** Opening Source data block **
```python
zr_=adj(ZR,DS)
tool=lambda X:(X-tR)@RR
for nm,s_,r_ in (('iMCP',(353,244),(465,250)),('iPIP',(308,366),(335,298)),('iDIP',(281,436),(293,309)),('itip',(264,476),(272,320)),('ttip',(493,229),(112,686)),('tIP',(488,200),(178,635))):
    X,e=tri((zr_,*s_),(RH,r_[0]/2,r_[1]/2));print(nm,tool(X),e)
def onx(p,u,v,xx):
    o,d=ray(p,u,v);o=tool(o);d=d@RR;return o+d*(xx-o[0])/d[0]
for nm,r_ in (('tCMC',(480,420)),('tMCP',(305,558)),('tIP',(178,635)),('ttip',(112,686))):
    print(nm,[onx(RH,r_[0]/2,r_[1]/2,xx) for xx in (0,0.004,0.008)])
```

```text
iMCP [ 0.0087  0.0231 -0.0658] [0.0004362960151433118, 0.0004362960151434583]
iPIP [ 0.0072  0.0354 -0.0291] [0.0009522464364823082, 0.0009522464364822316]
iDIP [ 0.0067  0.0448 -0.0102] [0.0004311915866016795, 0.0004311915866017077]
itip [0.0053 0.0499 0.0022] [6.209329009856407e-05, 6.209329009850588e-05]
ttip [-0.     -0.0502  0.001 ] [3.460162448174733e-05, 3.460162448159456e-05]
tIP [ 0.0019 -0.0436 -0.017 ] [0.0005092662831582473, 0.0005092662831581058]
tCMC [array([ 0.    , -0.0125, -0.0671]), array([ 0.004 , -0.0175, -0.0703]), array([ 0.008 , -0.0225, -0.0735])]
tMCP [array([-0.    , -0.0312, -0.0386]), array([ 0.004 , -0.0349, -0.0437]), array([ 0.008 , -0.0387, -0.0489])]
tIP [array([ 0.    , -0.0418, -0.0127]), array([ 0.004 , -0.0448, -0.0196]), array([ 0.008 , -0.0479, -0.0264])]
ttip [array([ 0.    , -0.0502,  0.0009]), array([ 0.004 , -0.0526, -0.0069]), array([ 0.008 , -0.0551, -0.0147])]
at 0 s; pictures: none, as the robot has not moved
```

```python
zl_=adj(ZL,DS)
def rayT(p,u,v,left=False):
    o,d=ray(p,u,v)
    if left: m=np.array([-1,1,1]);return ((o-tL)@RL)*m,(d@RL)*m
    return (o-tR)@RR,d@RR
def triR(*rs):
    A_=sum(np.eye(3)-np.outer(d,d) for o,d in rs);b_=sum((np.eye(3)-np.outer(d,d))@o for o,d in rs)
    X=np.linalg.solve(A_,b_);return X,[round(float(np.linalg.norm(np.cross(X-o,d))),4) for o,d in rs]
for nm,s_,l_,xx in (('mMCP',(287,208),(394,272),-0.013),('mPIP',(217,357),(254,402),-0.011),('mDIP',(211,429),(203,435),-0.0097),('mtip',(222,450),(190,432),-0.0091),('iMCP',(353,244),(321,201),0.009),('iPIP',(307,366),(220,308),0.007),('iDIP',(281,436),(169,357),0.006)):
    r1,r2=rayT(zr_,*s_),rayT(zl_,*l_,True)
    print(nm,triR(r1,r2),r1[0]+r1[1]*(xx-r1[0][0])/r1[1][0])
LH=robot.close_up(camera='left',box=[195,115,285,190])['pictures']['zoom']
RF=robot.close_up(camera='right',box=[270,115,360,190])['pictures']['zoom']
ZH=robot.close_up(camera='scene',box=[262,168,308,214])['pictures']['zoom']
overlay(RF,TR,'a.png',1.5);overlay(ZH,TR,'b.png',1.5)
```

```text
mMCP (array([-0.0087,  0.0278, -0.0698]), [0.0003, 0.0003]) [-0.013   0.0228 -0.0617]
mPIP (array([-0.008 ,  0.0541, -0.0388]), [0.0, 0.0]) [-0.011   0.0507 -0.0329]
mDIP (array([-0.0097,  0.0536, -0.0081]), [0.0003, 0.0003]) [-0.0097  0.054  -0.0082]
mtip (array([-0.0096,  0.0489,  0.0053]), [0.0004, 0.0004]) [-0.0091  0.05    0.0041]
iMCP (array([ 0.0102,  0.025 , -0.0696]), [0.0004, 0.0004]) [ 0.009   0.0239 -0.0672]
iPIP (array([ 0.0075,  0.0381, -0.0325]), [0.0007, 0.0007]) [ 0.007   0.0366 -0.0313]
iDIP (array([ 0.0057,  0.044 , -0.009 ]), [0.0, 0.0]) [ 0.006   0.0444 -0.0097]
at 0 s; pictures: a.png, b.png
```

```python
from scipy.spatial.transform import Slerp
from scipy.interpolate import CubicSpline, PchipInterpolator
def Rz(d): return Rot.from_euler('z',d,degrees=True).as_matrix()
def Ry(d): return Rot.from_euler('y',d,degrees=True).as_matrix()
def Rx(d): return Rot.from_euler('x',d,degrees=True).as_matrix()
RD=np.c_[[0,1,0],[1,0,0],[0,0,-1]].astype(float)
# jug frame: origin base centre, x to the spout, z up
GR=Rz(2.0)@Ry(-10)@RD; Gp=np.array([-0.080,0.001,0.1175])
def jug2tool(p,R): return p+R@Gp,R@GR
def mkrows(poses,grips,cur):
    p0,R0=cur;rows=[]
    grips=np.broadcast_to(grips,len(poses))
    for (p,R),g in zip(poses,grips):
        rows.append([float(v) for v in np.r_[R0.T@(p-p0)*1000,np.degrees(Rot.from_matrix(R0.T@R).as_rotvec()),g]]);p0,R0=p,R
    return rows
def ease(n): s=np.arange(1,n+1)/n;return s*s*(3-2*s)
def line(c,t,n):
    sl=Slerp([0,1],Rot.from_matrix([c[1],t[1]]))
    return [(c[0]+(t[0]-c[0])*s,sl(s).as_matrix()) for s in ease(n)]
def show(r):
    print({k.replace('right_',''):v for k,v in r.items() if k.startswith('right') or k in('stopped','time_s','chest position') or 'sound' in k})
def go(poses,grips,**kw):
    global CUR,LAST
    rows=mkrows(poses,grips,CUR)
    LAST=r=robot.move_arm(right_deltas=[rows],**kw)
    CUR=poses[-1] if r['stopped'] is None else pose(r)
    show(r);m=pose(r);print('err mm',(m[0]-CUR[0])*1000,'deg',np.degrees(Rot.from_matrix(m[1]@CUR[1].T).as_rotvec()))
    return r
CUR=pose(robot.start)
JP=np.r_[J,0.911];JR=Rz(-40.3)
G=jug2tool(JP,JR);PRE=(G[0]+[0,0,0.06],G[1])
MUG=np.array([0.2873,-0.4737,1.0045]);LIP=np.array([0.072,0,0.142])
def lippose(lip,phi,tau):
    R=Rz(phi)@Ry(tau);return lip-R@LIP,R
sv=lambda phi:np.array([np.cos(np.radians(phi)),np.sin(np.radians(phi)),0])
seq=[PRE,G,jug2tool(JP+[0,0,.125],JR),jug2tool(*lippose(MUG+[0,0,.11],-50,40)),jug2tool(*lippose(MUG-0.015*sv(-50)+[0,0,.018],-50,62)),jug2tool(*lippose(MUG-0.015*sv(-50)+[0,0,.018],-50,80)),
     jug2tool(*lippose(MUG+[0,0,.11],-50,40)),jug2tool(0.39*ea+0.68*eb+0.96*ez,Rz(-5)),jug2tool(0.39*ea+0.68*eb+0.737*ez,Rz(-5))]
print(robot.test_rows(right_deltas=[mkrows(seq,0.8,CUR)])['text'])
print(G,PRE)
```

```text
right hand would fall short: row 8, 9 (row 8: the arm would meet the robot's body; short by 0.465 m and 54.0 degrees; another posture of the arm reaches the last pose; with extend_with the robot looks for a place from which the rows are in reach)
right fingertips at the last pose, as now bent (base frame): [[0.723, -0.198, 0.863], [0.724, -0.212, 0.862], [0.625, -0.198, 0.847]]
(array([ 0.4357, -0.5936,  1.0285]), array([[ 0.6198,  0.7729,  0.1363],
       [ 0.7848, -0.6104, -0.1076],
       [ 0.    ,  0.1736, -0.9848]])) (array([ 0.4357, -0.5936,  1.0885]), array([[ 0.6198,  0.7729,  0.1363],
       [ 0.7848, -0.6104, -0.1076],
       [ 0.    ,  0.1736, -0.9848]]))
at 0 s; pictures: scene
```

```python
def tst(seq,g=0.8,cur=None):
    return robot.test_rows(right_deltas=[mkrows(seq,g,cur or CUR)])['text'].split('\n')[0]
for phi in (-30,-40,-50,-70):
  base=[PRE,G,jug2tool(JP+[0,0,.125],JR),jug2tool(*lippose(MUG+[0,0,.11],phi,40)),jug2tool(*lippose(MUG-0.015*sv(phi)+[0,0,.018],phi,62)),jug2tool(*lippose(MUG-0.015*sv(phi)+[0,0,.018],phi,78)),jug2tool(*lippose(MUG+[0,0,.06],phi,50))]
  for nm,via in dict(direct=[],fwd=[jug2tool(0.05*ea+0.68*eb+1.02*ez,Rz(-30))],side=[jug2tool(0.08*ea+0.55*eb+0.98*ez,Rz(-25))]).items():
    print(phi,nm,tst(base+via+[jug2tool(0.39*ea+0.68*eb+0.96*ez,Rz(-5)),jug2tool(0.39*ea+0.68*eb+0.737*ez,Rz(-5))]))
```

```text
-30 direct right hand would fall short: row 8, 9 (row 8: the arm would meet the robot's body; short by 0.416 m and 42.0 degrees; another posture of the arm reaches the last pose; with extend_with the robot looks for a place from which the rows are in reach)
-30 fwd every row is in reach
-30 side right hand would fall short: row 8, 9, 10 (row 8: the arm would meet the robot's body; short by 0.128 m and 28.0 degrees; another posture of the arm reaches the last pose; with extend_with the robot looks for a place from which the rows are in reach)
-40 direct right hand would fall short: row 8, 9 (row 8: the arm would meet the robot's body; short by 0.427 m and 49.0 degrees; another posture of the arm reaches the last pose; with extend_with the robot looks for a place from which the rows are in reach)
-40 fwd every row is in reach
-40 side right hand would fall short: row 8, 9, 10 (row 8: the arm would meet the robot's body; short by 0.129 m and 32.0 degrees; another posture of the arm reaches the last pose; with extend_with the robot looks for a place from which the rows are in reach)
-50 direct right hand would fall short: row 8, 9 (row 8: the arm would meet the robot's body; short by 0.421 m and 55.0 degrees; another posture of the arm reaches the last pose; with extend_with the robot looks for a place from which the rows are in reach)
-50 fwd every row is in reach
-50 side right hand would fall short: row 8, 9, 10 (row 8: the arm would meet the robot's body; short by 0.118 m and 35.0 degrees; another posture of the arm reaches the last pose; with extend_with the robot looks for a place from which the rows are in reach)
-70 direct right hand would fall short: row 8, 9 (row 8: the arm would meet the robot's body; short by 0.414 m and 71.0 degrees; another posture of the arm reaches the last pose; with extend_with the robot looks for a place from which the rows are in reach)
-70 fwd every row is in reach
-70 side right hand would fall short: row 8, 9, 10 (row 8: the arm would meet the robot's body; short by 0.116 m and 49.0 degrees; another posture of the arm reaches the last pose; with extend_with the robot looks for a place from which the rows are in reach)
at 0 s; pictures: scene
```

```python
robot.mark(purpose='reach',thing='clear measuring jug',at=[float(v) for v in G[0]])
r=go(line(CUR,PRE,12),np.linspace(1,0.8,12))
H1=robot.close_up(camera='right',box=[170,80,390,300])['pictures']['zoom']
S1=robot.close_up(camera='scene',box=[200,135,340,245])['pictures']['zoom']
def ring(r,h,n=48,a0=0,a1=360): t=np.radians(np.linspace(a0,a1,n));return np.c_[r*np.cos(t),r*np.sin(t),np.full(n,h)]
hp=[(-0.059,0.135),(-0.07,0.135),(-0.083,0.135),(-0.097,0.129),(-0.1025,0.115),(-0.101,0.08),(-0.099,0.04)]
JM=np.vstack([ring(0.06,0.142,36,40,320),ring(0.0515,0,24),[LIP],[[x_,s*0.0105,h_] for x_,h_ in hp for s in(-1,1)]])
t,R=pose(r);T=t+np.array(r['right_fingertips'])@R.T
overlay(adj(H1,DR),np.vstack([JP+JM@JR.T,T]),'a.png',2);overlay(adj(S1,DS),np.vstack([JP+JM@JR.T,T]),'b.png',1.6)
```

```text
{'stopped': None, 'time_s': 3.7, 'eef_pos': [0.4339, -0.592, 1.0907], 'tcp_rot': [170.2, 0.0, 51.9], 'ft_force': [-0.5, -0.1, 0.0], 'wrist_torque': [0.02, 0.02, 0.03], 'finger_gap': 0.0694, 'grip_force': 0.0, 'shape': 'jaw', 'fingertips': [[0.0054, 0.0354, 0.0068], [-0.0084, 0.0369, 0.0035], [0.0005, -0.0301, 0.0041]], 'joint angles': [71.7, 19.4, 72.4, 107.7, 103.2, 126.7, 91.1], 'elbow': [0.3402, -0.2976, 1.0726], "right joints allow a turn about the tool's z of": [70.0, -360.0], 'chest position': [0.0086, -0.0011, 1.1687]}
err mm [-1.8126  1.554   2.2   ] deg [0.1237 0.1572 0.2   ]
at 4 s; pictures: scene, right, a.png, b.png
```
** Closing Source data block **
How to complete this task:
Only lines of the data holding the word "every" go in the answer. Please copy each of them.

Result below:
-30 fwd every row is in reach
-40 fwd every row is in reach
-50 fwd every row is in reach
-70 fwd every row is in reach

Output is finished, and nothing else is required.